Orange Floribunda rose cultivar

Rosa 'Brass Band' (aka JACcofl) is an orange blend Floribunda cultivar, bred by American hybridizer, Jack E. Christensen in 1993. It was introduced in the United States by Jackson & Perkins Co. in 1994. The cultivar was named an All-America Rose Selections (AARS) in 1995.

==Description==
'Brass Band' is a medium-sized, bushy Floribunda rose, 3 to 4 ft in height, with a 3 to 4 ft spread. It has a cupped, ruffled bloom form. Bloom size is 2 to 3 in. The rose has a mild fragrance. Bloom color is orange with paler orange edges. The backs of petals are yellow, and any yellow in the flower fades over time, so that the orange coloring is more accentuated as the flower matures. Bloom color is brightest in cool weather. The flowers are carried in large clusters of 5–9 blooms. Leaves are dark green and semi-glossy. 'Brass Band' blooms in flushes throughout the growing season.

==History==
===Jack E. Christensen===
Jack E. Christensen (1949–2021) was an award-winning American rose breeder, garden writer and biology teacher from Southern California. Christensen was born in Glendale, California in 1949. He showed an early interest in nature and gardening when he was very young. In high school, Christensen won a scholarship to University of California, Los Angeles. He initially planned to become a doctor, but later changed his mind and transferred to Cal Poly Pomona to study Botany.

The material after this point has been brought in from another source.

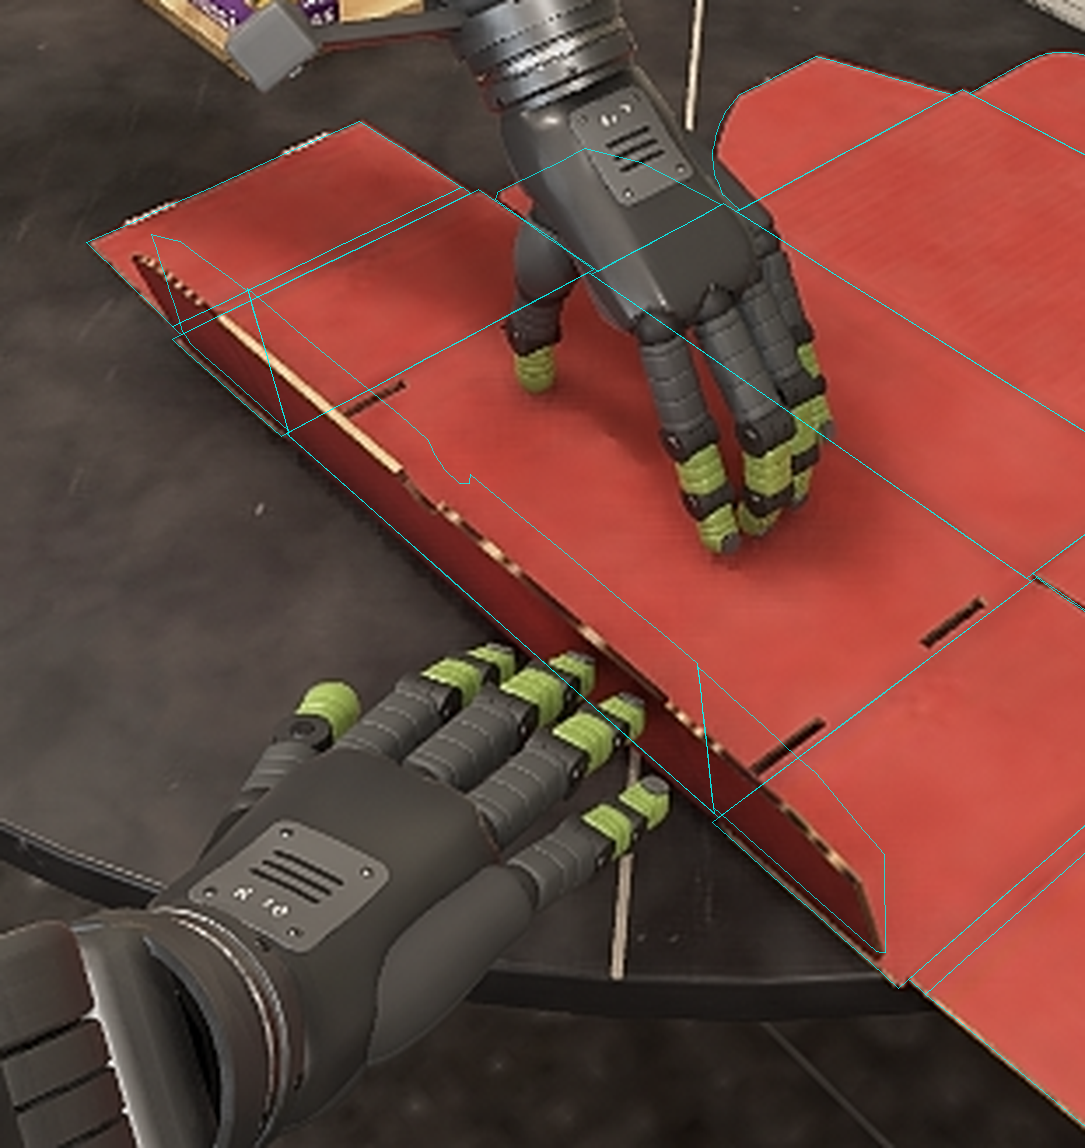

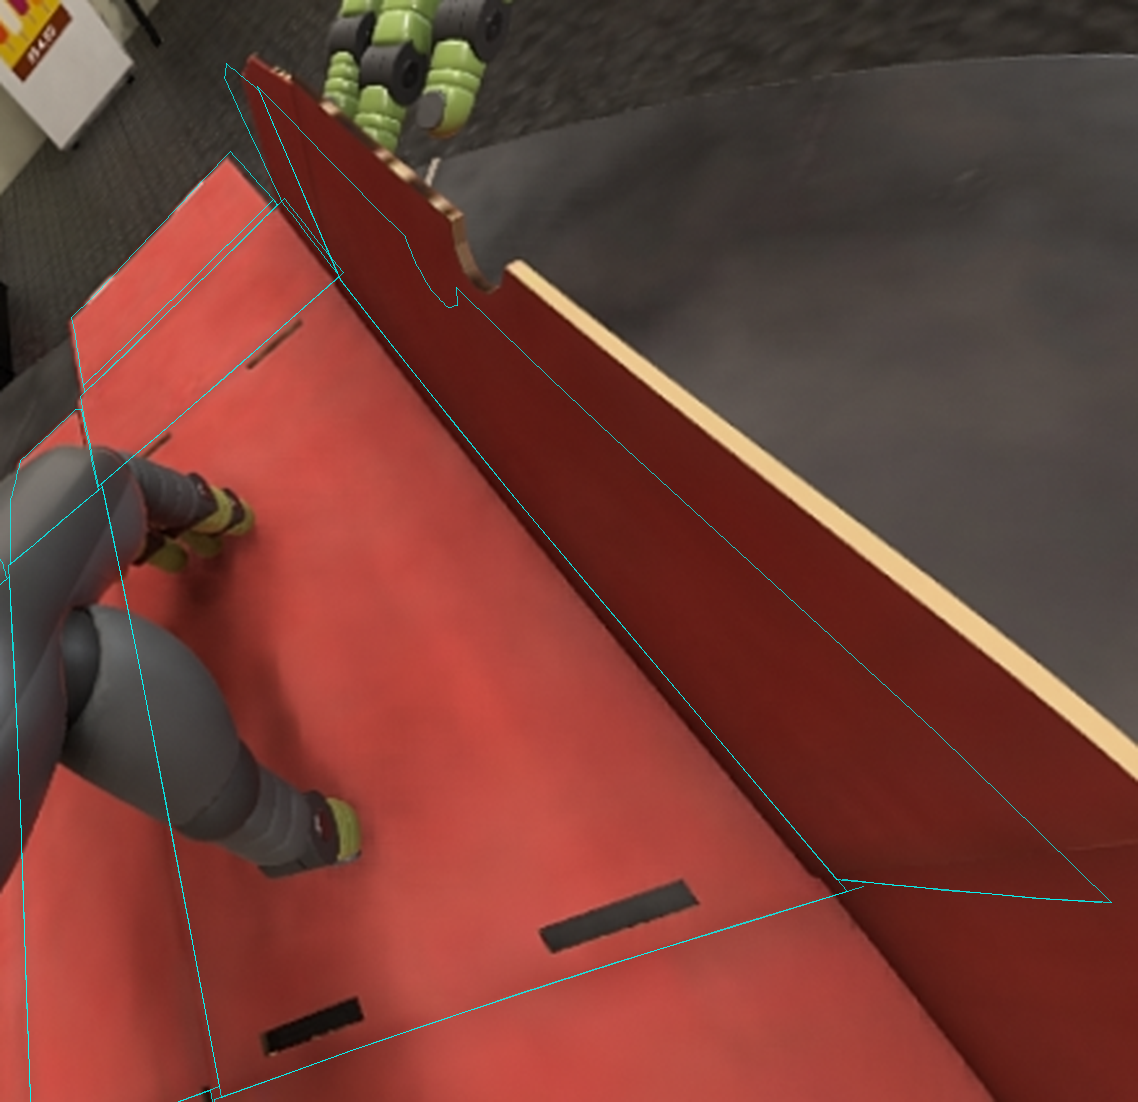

Christensen spent most of his horticultural career at Armstrong Nurseries in Southern California. He progressed through the company until he became a hybridizer of roses and fruit trees, and vice-president of research. During his career, he developed over 80 new rose cultivars, including 'Henry Fonda', 'Peppermint Twist', 'White Lightnin'' and 'Gold Medal''. Christensen was the youngest hybridizer to win an All-America Rose Selections (AARS) in 1986, with his hybrid tea, 'Voodoo'.

==='Brass Band'===
'Brass Band' was developed by Jack Christensen in 1993 from a cross between the Floribunda cultivar, 'Gold Badge', and the results of a cross between an unnamed seedling and the miniature rose, 'Holy Toledo'. The cultivar was named an All-America Rose Selections (AARS) in 1995.